The Financial Accounting Standards Board is proposing new updates to the Accounting Standards Codification around goodwill write-downs, business combinations, and revenue recognition for healthcare entities based on recommendations from its Emerging Issues Task Force.

In the proposal titled Intangibles – Goodwill and Other (Topic 350): How the Carrying Amount of a Reporting Unit Should Be Calculated When Performing Step 1 of the Goodwill Impairment Test, FASB and the EITF want to settle on one starting point for all companies to follow in deciding if goodwill needs to be written down.

Goodwill is an intangible asset that arises on corporate balance sheets when a company completes a merger or acquisition, assigns values to all the individual assets and liabilities, then still has an additional amount paid that needs to be recognized. It’s synonymous with the “synergy” of a company’s collective assets and liabilities. Accounting rules prescribe a two-part test that a company must perform to determine if the goodwill carried on a company’s balance sheet needs a haircut, a scenario faced by a lot of companies over the past few years through the financial crisis and recession.

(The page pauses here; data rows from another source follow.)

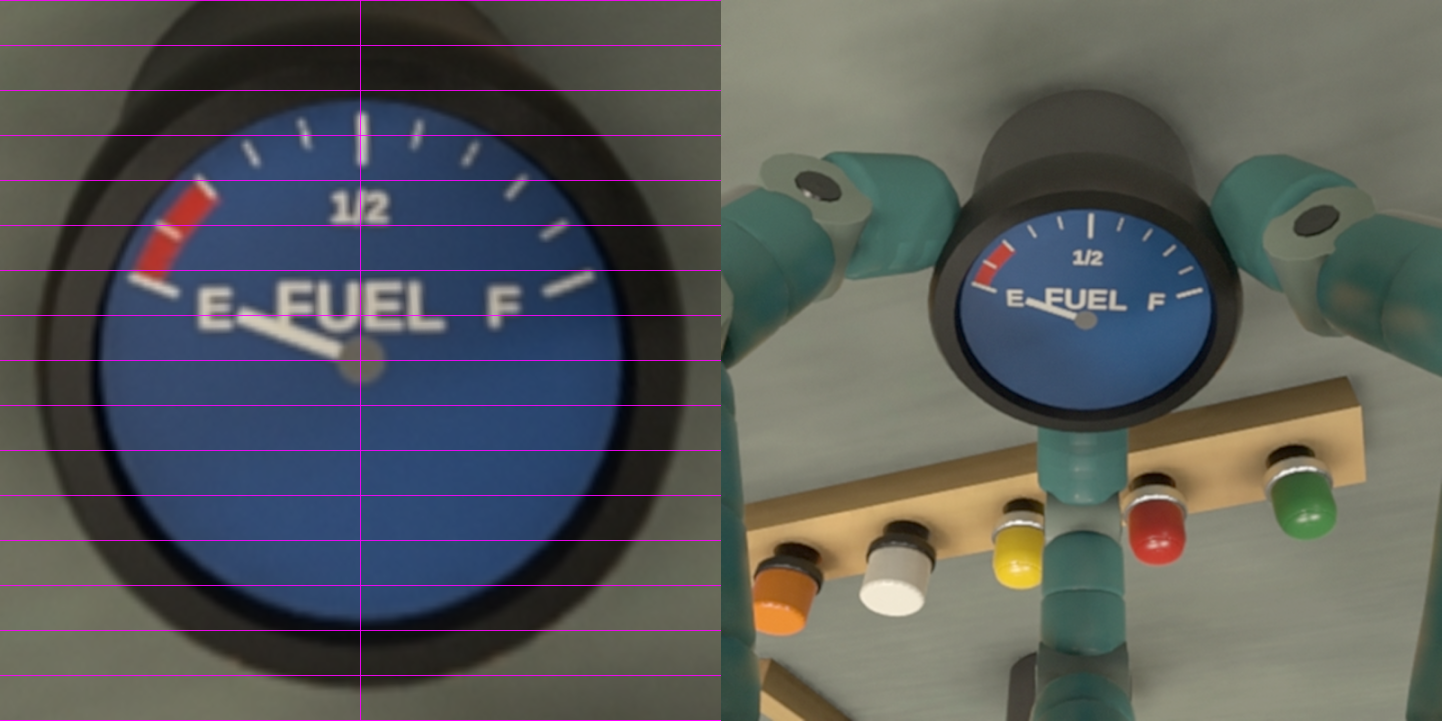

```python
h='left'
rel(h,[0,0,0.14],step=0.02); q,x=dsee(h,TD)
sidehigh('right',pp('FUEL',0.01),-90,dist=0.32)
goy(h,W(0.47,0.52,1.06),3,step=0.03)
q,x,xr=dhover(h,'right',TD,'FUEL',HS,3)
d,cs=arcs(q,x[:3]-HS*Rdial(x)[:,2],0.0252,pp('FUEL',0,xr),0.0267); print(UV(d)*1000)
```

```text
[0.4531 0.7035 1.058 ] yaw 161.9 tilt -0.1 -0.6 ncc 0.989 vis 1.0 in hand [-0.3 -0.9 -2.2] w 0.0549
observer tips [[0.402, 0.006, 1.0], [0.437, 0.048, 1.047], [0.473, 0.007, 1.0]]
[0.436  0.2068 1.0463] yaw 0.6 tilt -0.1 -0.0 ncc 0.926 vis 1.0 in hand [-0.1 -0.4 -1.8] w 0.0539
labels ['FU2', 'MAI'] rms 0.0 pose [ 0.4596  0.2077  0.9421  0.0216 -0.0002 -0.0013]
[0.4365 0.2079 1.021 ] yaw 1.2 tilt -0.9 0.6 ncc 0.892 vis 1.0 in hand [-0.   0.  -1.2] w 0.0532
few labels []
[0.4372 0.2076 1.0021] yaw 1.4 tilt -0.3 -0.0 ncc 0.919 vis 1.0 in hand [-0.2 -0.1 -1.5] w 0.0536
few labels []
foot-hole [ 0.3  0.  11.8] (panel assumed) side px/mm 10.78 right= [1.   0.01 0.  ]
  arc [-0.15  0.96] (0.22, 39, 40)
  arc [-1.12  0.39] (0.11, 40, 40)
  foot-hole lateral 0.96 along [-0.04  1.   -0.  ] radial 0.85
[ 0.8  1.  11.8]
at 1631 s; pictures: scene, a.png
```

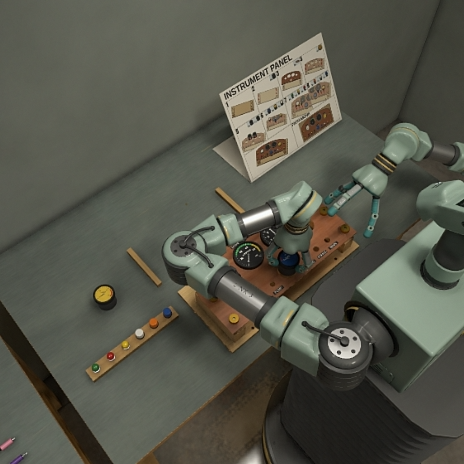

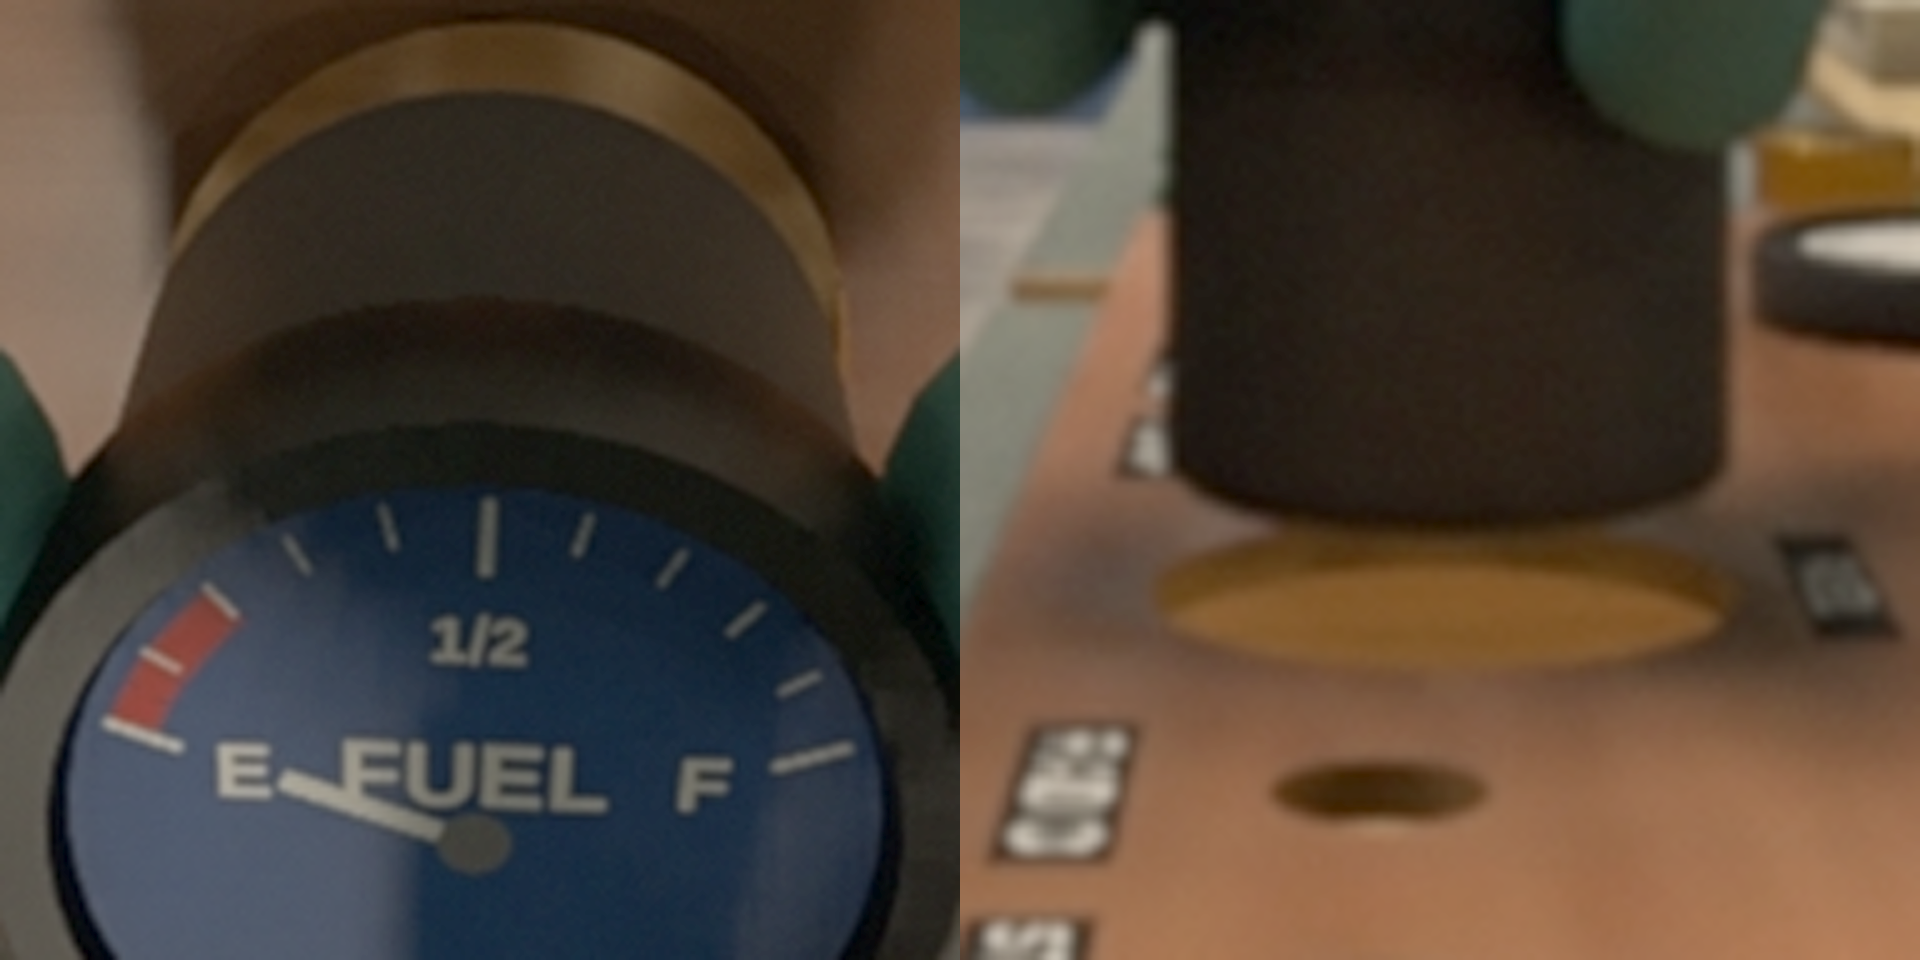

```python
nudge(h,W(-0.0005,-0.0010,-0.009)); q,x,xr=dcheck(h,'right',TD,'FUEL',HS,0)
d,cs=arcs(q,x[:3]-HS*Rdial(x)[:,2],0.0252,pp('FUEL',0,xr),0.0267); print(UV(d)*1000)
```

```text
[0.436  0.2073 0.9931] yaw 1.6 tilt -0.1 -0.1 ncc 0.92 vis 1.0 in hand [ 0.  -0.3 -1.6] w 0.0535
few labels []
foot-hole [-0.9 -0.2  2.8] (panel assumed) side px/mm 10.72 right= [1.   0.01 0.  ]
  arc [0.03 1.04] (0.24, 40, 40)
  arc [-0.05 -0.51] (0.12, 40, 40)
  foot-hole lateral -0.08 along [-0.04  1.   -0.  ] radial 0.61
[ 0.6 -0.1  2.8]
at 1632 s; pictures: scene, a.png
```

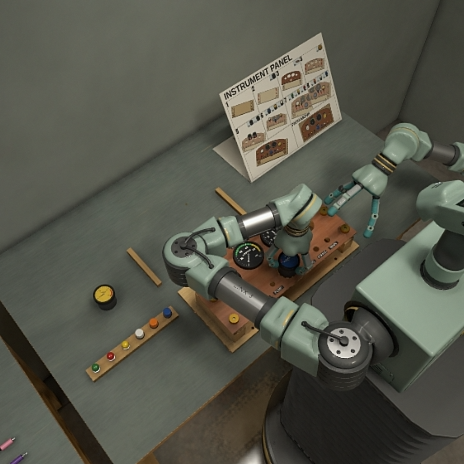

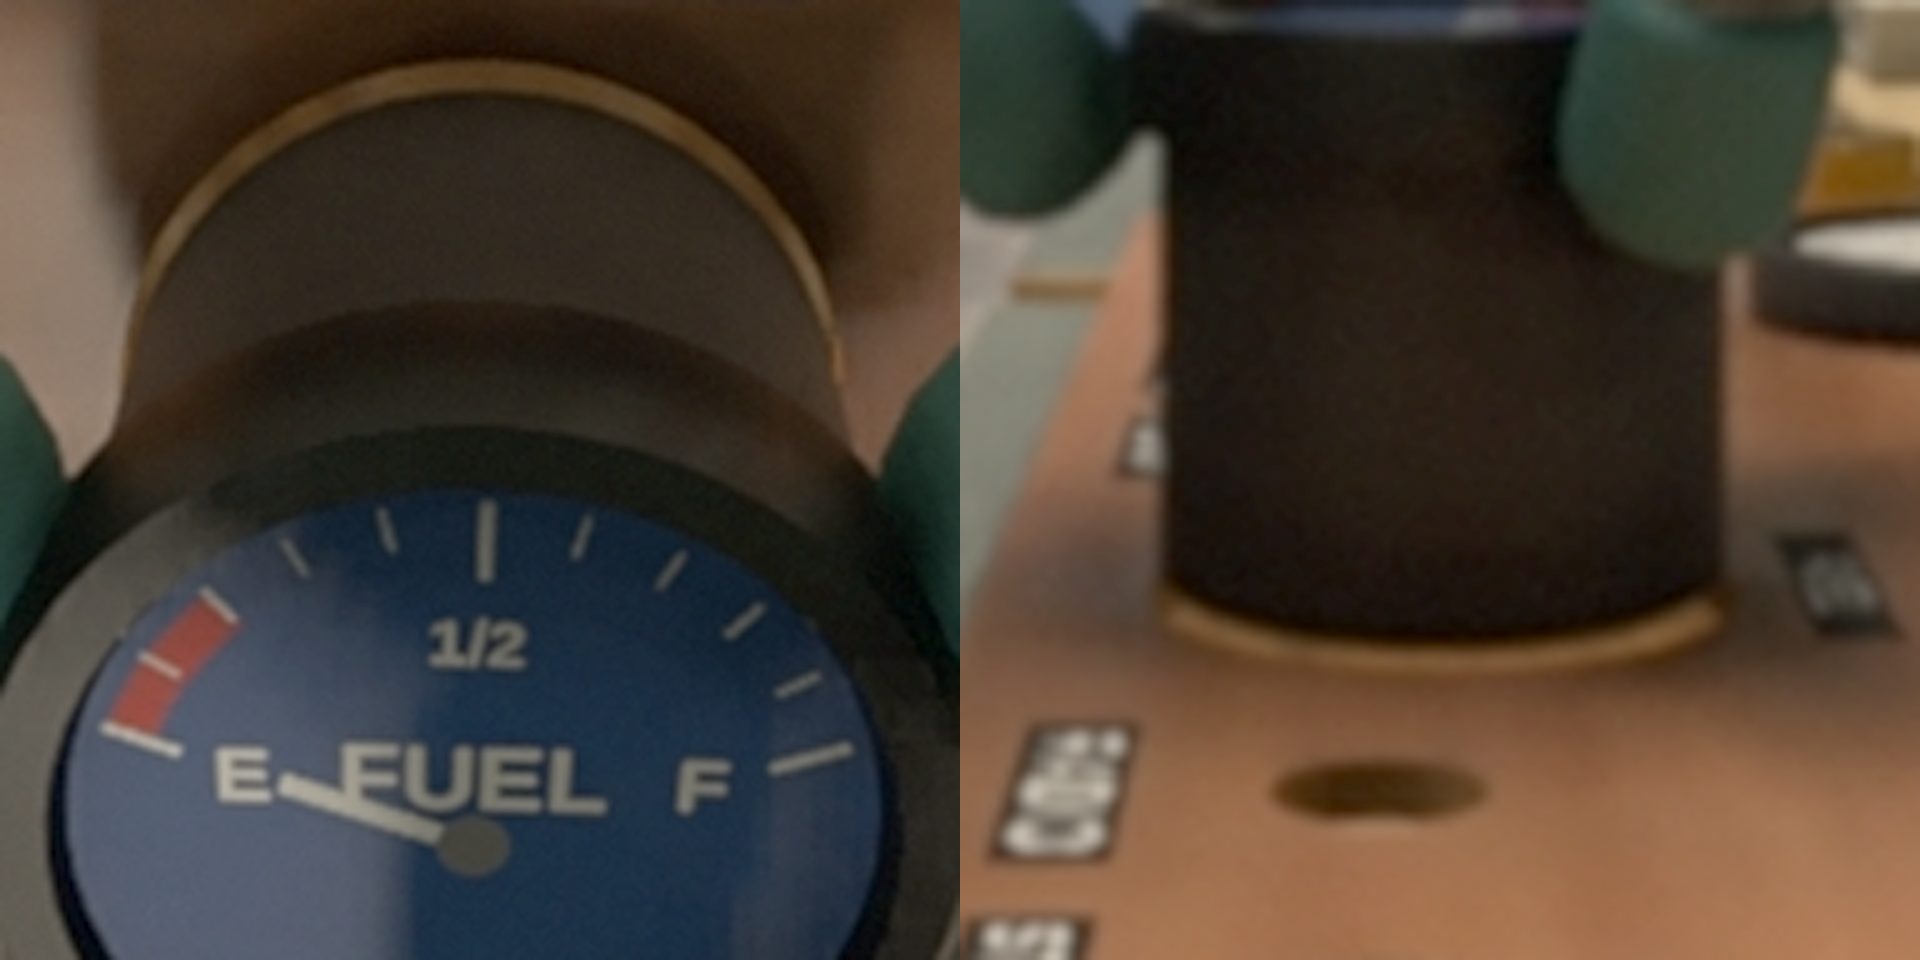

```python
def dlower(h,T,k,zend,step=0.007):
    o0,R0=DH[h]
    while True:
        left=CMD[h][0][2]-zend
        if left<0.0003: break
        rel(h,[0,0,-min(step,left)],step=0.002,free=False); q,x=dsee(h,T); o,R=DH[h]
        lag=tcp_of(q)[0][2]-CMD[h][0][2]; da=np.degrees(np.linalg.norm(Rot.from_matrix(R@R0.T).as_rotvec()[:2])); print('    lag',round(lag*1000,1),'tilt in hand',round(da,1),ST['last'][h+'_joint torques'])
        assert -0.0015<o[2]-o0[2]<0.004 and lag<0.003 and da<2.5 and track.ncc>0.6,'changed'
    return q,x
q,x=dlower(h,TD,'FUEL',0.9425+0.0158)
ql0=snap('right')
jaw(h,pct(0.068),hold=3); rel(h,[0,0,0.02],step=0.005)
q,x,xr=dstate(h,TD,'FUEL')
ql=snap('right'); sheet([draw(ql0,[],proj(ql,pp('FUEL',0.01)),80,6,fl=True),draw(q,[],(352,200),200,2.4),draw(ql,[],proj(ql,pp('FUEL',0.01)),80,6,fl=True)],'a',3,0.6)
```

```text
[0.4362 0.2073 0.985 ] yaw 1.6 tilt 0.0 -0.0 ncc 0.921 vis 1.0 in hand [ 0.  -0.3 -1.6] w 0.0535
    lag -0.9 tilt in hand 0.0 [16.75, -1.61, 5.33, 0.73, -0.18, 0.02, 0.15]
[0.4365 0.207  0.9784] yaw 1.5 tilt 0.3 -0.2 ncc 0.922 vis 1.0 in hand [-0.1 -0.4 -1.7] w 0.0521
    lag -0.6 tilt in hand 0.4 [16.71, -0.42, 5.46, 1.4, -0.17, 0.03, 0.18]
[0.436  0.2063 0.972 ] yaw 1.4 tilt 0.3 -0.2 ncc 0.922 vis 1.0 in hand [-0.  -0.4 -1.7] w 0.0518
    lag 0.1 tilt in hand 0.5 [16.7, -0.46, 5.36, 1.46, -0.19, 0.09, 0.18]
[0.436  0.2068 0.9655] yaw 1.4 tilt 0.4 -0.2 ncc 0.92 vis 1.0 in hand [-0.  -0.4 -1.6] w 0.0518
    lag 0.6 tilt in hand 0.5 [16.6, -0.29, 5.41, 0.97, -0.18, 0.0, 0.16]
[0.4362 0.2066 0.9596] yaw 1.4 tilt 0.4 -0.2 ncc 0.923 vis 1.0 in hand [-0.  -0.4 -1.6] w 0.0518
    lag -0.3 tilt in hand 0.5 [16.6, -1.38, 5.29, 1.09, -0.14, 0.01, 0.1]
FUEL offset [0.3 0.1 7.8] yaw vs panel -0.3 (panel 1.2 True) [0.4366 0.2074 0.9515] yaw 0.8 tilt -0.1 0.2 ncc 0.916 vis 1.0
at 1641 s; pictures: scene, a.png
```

Companies followed different approaches to satisfy the requirements for the two-part step, and FASB said some constituents raised concerns that the diversity in approaches didn’t always lead to the right answers. As such, with the codification update, FASB proposes to specify a single starting point for the two-part impairment analysis to assure companies are arriving at consistent outcomes and comparable financial results.

In the proposal titled Business Combinations (Topic 805): Disclosure of Supplementary Pro Forma Information for Business Combinations, FASB and the EITF want to shore up some different interpretations around how companies should present pro forma revenue and earnings disclosures for business combinations. Topic 805 already requires a public company to disclose pro forma information for business combinations that took place in the current reporting period, including revenue and earnings of the newly combined entity, as if they’d hooked up at the beginning of the reporting year.

Companies have followed different approaches, however, in rolling forward from the beginning of the annual reporting period to the period in which the merger or acquisition took place. The codification update would give more specific guidance to clarify how a company should present revenue and earnings for comparative periods to assure companies are providing truly comparable data, period to period and company to company.

Finally, the proposed guidance for healthcare entities is meant to address concerns that such companies recognize revenue without adequately reflecting legitimate concerns about how collectable it really is. The guidance would require such entities to make some additional disclosures about its allowance for doubtful accounts so investors can get a realistic view of how much of the company’s revenue will be collected.

FASB is accepting comments on all three proposals through Nov. 5.